22.1 Ensemble Averages
Consider Figure 22.1, which shows the weather forecast for Kuopio, a city in Finland:8
Figure 22.1 shows a great example of what is called an ensemble average. The horizontal axis lists the time of day and the vertical axis is the temperature (the precipitation is in bars down below, but not important in this context). The forecast temperature at a given point in time can have a range of outcomes, with the median of the distribution as the “temperature probability forecast”9. The red shading states that 80% of the outcomes fall in a given range, so while the median temperature on Tuesday May 5 (labeled as Tu 4.5 - dates are represented as DAY-MONTH-YEAR) is 7 \(^{\circ}\)C, it may range between 4 and 11 \(^{\circ}\)C (39 to 51 \(^{\circ}\)F). Based on the legends given, the 80% confidence interval is between 4 - 11 \(^{\circ}\)C, or the models have 80% confidence for the temperature to be between that range of temperatures.

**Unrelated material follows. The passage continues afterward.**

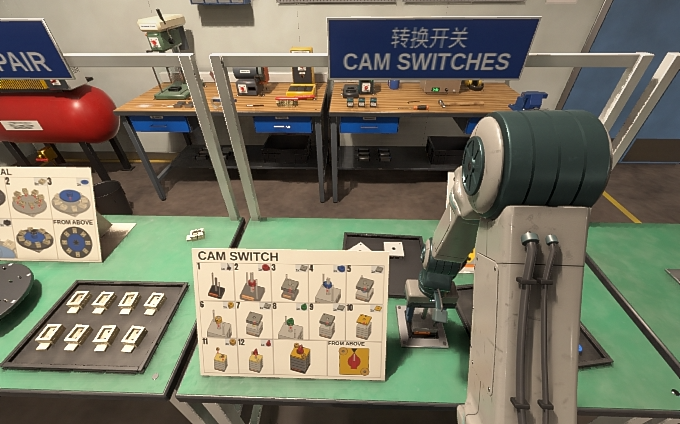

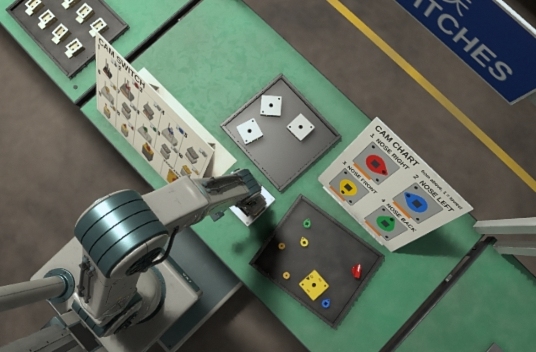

Because there may be different factors that alter the weather in a particular spot (e.g. the timing of a low-pressure front, or clouds, etc) there are different possibilities for an outcome of the weather forecast. While that may seem like forecasting weather may impossible to do, sometimes these changes lead to small fluctuations in the forecasted weather at a given point. The further out in time the more ensemble average becomes more uncertain (wider bars), as unforeseen events may drastically change the weather in the long term.
In this section we will focus on how to take results from a simulation (such as several simulations of the moose population from Section 21) to generate ensemble average plots. Computing an ensemble average is a great way to show your uncertainty or confidence in a model outcome.